Se vi venisse voglia di leggere (o rileggere) Il conte di Montecristo, magari dopo aver visto una delle sue tante riduzioni cinematografiche o televisive, è facile che troviate tra i libri di casa una delle diciotto ristampe del libro negli “Oscar” Mondadori. Bene, compratevi un’altra edizione. Oppure, se vi va, leggete quel capolavoro di fiction negli “Oscar”, ma sapendo che vi state immergendo nell’atmosfera, nella lingua e nella politica dell’Italia di metà Ottocento. 

Sì; perché quando, nel 1980, Mondadori decise di pubblicare il romanzone di Dumas padre, per risparmiare, prese una delle prime traduzioni italiane, quella pubblicata nel 1869 da Sonzogno, anonima, e quindi non soggetta a copyright, e la ristampò para para, senza neanche pagare qualcuno che la rinfrescasse un po’. La “scoperta” di Carmine Donzelli ha messo in luce una traduzione piena di arcaismi, ma soprattutto di tagli e di censure.

Un bell’esempio è nel capitolo XVI. Dantès chiede all’abate Faria perché sia in prigione, e questi, nella traduzione ottocentesca, risponde così: «Perché ho sognato nel 1807 il progetto che Napoleone ha tentato di realizzare nel 1811». La “vera” risposta è molto meno laconica: due lunghi periodi in cui Faria paragona il suo fallimento a quello di Machiavelli, alle prese con Cesare Borgia, Alessandro VI e Clemente VII, e conclude: «Decisamente l’Italia è maledetta!».

C’è tanta Italia nel Conte di Montecristo.
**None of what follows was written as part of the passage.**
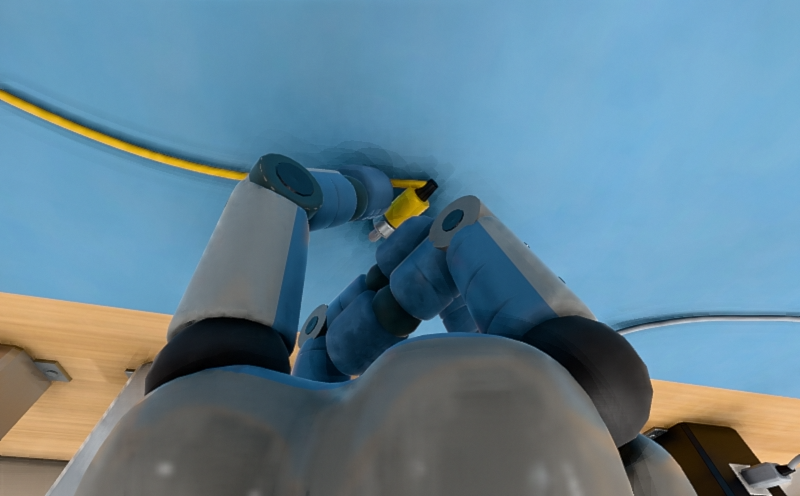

Il barone Danglars, uno dei nemici di Dantès, è stato rapito dai briganti della campagna romana, che gli offrono da mangiare un pollastro. Dumas non lo dice, ma noi immaginiamo che il pollo sia cotto coi peperoni nel tegame di coccio, secondo l’antica ricetta della cucina romana di agosto. Chi volesse replicarla badi bene, però, di procurarsi un pollo ruspante e ben coriaceo, che non si disfaccia nella lunga cottura; e di mangiarlo tiepido.